While rubbing my back on Oct. 1st something popped and I now have a sciatica nerve issue. Horrendous burning pain down my left leg. sigh. It's very painful and constant. I've done stretching and medication. So soon at my new job, I don't have insurance for another month. Seeing a chiropractor for free consultation tomorrow.
Sunday was my out of state hike and I rode with JKR, her bf and bestie TPB. I mentioned this to KA and she just said "Double date" and "No messing around in the back seat." We ended up going a few hours earlier to have breakfast and look for Petoskey stones on the lake. By the order of the pickup I was in the backseat with TPB. She's been my closest woman friend this year. The hike was rugged with 14 attending including buddy JS. There was lunch after and the drive back TPB and I were sharing phone pics and I couldn't help notice but our arms touching for extended amounts of time. Always aware when I'm being touched. I got it out of her one time last year that if I wasn't with KA, she'd be attracted.
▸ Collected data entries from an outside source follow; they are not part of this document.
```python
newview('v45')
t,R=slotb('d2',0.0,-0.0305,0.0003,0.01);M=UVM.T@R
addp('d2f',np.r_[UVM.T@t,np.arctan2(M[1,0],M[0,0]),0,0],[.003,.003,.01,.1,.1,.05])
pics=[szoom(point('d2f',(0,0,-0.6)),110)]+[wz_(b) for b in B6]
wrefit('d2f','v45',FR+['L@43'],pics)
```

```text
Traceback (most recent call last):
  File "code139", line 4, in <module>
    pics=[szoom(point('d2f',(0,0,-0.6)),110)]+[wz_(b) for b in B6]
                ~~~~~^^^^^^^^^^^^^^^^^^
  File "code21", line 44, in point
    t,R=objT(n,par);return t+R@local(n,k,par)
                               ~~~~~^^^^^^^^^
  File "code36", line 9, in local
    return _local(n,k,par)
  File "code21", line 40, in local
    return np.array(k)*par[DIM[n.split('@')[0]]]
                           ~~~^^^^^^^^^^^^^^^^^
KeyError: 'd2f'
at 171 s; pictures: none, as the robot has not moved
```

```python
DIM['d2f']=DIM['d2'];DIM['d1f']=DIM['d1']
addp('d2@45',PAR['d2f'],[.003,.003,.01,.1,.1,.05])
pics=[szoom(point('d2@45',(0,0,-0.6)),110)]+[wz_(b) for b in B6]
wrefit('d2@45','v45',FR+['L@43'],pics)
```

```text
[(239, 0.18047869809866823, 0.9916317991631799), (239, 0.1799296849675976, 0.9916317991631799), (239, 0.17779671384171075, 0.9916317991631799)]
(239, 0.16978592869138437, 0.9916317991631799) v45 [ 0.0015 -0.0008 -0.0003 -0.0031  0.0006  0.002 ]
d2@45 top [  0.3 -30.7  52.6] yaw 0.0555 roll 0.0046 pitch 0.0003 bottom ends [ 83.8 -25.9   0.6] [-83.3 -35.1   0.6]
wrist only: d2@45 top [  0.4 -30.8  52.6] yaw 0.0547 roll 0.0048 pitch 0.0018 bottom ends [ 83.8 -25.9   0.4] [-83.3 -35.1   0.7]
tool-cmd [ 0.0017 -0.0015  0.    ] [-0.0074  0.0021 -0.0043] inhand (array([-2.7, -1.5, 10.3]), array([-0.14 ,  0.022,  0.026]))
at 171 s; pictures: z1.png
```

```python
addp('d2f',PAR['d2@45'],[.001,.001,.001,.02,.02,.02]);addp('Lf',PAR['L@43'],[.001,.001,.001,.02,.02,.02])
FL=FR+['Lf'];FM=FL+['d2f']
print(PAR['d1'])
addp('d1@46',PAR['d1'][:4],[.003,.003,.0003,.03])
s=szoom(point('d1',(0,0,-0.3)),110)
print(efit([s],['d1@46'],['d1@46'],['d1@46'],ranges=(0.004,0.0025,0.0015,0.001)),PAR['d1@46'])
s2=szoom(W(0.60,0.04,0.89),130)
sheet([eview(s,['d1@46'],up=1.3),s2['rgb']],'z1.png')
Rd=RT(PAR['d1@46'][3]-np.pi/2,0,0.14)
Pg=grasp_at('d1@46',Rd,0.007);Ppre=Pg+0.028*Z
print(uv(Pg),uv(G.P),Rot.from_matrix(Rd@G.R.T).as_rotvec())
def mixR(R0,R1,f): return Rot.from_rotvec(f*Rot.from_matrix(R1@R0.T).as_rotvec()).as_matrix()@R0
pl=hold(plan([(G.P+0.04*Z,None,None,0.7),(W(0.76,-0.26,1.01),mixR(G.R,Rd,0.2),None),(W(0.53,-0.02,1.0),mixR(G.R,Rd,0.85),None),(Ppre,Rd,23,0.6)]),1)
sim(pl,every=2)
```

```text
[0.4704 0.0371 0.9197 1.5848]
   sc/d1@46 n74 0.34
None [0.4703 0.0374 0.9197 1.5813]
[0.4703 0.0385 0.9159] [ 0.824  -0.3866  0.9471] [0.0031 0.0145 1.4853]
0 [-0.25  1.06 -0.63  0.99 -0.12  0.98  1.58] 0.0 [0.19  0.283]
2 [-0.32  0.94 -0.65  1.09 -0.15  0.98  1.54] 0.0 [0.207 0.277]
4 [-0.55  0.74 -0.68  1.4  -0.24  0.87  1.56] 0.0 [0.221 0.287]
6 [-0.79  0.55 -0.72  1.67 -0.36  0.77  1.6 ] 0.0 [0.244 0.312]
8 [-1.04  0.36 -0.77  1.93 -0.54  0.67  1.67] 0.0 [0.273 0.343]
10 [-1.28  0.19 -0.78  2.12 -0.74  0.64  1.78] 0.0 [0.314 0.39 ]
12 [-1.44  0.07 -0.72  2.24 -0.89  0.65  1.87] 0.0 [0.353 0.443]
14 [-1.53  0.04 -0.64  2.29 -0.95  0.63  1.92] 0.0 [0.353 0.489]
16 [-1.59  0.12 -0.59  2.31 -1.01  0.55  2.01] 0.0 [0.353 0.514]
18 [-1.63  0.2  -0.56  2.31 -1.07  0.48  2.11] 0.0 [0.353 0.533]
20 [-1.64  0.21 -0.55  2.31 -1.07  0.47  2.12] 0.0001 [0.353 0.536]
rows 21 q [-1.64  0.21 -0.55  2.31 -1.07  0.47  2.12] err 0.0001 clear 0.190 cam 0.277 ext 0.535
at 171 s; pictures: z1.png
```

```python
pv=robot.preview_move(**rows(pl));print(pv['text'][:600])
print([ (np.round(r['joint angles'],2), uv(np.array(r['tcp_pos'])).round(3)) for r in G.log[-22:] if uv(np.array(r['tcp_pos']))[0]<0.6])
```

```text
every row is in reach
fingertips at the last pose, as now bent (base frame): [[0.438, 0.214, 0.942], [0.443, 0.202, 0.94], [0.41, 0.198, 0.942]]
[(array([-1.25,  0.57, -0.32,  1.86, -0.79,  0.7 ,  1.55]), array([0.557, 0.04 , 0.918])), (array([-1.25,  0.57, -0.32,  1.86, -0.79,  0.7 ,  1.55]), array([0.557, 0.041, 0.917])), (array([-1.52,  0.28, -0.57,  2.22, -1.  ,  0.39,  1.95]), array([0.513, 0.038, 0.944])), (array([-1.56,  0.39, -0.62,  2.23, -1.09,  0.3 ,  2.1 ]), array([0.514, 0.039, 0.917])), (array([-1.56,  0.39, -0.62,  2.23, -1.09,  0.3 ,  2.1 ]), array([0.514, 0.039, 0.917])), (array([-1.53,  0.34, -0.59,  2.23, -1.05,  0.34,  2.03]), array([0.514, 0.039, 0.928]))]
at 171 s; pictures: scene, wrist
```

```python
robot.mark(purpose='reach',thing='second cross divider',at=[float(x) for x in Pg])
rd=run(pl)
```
I decided I was gonna take a break from texting her as it'll be some time before I see her again. The next morning she texted me a photo of this weeks full moon and I admitted I had a sexy dream about her that morning. Got called a bad boy and I can't help what dreams are and under the right circumstances its not a bad thing to be very naughty. Sheesh, this is starting to sound bad. Like I said she's my closest woman friend right now.
Tonight is my last time seeing KA for 12-14 days as she's leaving the country for work. When she returned we will celebrate our combined birthdays (two days apart) with her D13 too. I'll use the time to decorate for Halloween and shop for her.